Mari kita bedah tiga potret nyata bagaimana kiai kita kadang “menyerah tanpa syarat” kepada orang awam.

1. Bayi “Alex” dan Kreativitas yang Dipaksakan

Suatu hari, seseorang datang kepada kiai, meminta nama untuk bayinya. Tapi alih-alih pasrah pada pilihan kiai yang biasanya penuh makna islami, orang tua itu malah mendikte: “Berilah nama yang panggilannya Alex, tapi yang ada Arab-arabnya.”
Karena sungkan dan takut jamaahnya pindah ke lain imam, akhirnya kiai memutar otak keras-keras, sampai ketemulah nama: “Alaikas Salam”. Secara bahasa memang Arab, tapi secara sunnah, agak jauh lompatannya. Inilah bentuk “kekalahan” pertama; ajaran agama ditekuk sedemikian rupa demi memuaskan selera pasar.
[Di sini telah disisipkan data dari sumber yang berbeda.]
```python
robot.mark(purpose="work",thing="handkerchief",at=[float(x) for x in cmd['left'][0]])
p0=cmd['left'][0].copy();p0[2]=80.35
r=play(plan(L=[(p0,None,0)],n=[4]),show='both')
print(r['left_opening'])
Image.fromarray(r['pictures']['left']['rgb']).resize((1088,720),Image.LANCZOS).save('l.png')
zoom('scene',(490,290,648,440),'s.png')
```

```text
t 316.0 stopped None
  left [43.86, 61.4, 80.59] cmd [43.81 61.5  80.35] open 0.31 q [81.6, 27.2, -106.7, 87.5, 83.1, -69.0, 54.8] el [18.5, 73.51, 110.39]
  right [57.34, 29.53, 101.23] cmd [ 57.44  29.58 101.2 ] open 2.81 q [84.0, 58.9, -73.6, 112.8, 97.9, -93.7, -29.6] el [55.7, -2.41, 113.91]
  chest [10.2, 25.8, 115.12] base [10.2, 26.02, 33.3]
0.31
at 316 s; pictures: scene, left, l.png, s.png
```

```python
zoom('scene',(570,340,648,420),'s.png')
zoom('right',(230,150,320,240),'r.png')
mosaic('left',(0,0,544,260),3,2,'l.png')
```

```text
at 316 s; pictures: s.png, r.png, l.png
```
2. Tarawih “Kilat” Demi Rating Jamaah

Masuk ke bulan Ramadan, godaan ini makin kuat. Awalnya, kiai ingin menegakkan salat tarawih dengan thumaninah, tenang, dan khusyuk. Namun, baru dua rakaat, jamaah sudah kasak-kusuk. Bahasa isyarat mereka jelas: “Kalau lambat begini, besok kita pindah ke musholla sebelah yang lebih ngebut!”
Khawatir masjidnya sepi, kiai pun mengubah pola tarawihnya, dari pola serius menjadi pola “mainan”. Mengapa? Lagi, karena takut ditinggalkan. Kualitas ibadah dikorbankan demi menjaga kuantitas follower.
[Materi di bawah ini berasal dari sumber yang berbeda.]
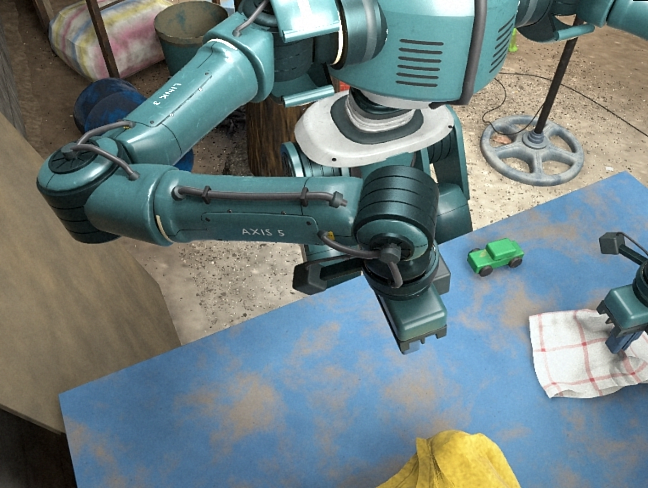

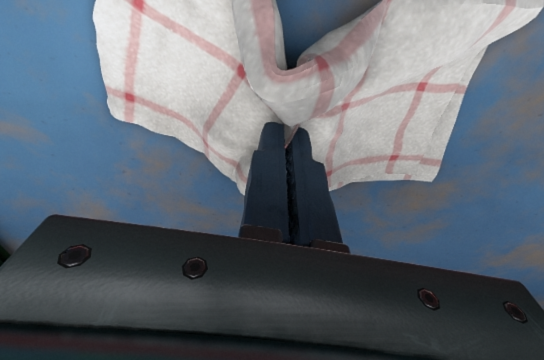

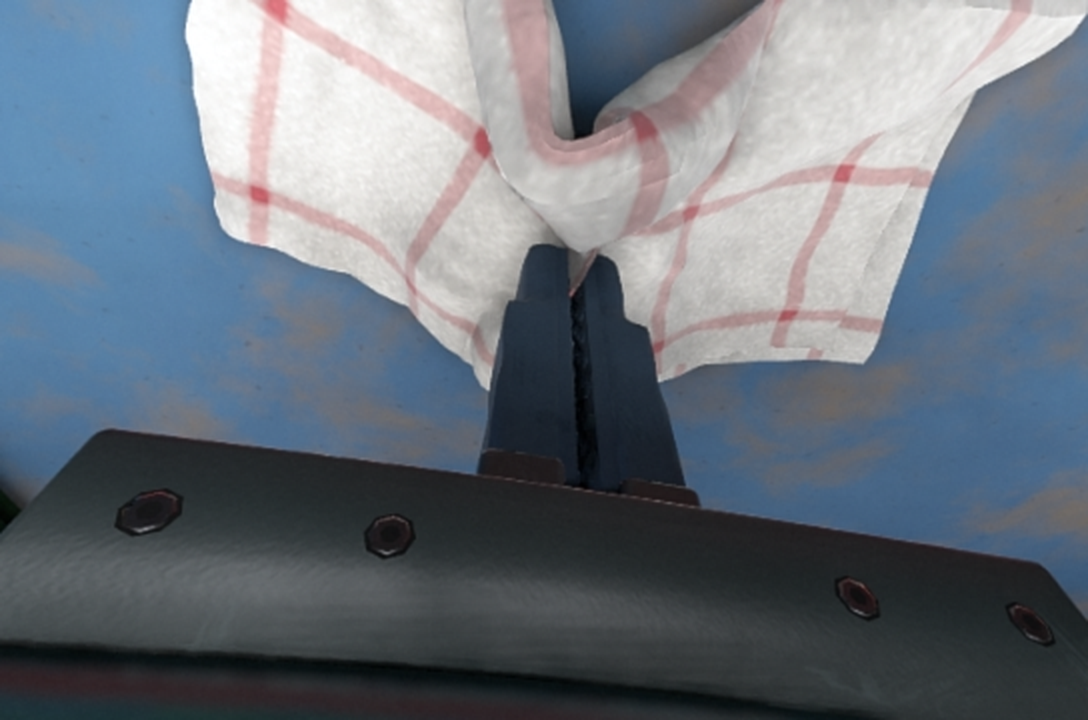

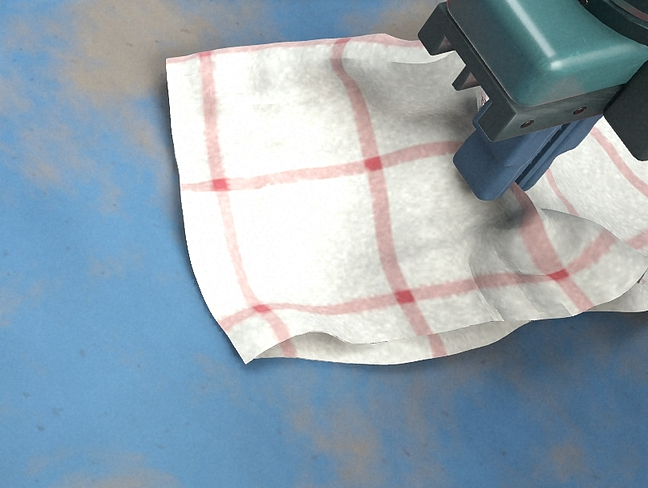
3. Karnaval vs Esensi Pendidikan

Fenomena ketiga muncul saat musim kelulusan atau imtihan. Kiai yang paham betul bahwa karnaval itu lebih banyak mudaratnya -mulai dari biaya tinggi, mengganggu jalan, tidak salat, hingga ikhtilat- mencoba melarangnya.
Eh, wali murid langsung pasang gertakan: “Kalau tidak ada karnaval, anak saya pindah sekolah saja tahun depan!” Hasilnya? Larangan dicabut, karnaval jalan terus. Kiai terpaksa melegitimatasi hal yang ia tahu kurang baik, hanya agar jumlah murid di lembaganya tidak merosot.
Menjaga Agama dan Harga Diri
Inilah potret pilu ketika “kursi” kepengikutan lebih dicintai daripada kebenaran. Padahal, tugas seorang alim bukan untuk menyenangkan semua orang, melainkan untuk membimbing orang menuju kebenaran.

Seorang kiai harus punya keberanian untuk berkata: “Yang benar adalah benar,” lalu mengamalkannya dan mengajak masyarakat mengikutinya, apapun risikonya. Begitu pula dengan yang salah, harus dikatakan salah dan ditinggalkan tanpa kompromi.
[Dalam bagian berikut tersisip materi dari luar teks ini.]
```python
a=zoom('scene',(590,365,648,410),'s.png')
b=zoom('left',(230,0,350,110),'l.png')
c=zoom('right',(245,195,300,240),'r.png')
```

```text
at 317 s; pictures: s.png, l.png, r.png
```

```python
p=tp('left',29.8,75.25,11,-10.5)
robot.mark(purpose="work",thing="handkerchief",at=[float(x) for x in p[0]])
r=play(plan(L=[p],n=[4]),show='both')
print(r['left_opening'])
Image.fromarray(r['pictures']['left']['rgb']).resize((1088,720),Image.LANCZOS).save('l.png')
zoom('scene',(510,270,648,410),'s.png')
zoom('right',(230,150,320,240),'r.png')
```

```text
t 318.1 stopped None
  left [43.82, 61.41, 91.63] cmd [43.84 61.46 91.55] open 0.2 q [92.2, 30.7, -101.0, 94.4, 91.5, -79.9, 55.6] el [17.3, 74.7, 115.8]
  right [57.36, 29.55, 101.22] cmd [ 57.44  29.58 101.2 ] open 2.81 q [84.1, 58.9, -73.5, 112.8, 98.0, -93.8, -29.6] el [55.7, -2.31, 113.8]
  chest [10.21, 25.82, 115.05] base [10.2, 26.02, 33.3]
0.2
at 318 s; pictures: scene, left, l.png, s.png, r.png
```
Jika pada akhirnya masyarakat meninggalkan sang kiai karena ketegasannya, maka itu jauh lebih terhormat. Kehilangan pengikut jauh lebih baik daripada kehilangan integritas. Lebih baik berdiri sendirian di atas kebenaran, daripada dikerumuni ribuan orang di jurang kebatilan. Sebab pada akhirnya, yang kita cari adalah rida Ilahi, bukan riuh rendah tepuk tangan manusia.